Demonstrates nontrivial band topology characterized by $w_2$

Identifies real material candidates with large band gaps up to 3.5 eV

Predicts protected corner states with fractional charge

Abstract

We propose two mechanisms to realize the second order topological insulator (SOTI) state in spinless hexagonal lattices, viz., chemical modification and anti-Kekul\'e/Kekul\'e distortion of hexagonal lattice. Correspondingly, we construct two models and demonstrate the nontrivial band topology of the SOTI state characterized by the second Stiefel-Whitney class $w_2$ in the presence of inversion symmetry ($\textit{P}$) and time-reversal symmetry ($\textit{T}$). Based on the two mechanisms and using first-principles calculations and symmetry analysis, we predict three categories of real light element material candidates, i.e., hydrogenated and halogenated 2D hexagonal group IV materials XY (X=C, Si, Ge, Sn, Y=H, F, Cl), 2D hexagonal group V materials (blue phosphorene, blue arsenene, and black phosphorene, black arsenene), and the recent experimentally synthesized anti-Kekul\'e/Kekul\'e order graphenes and the counterparts of silicene/germanene/stanene.

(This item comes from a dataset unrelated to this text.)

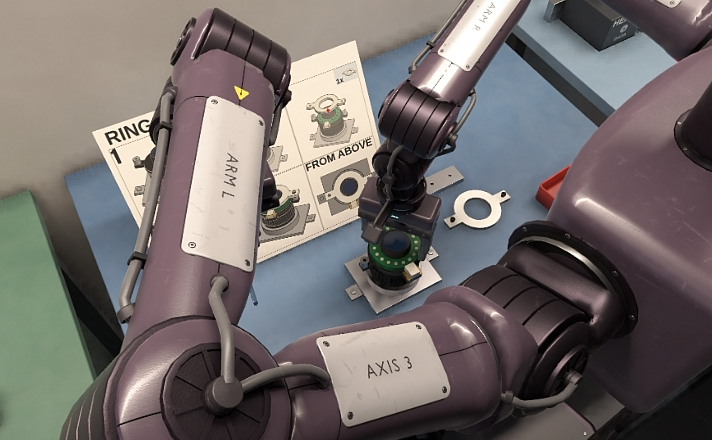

We explicitly demonstrate the nontrivial topological invariants and existence of the protected corner states with fractional charge for these candidates with giant bulk band gap (up to 3.5 eV), which could facilitate the experimental verification by STM. Our approaches and proposed abundant real material candidates will greatly enrich 2D SOTIs and promote their intriguing physics research.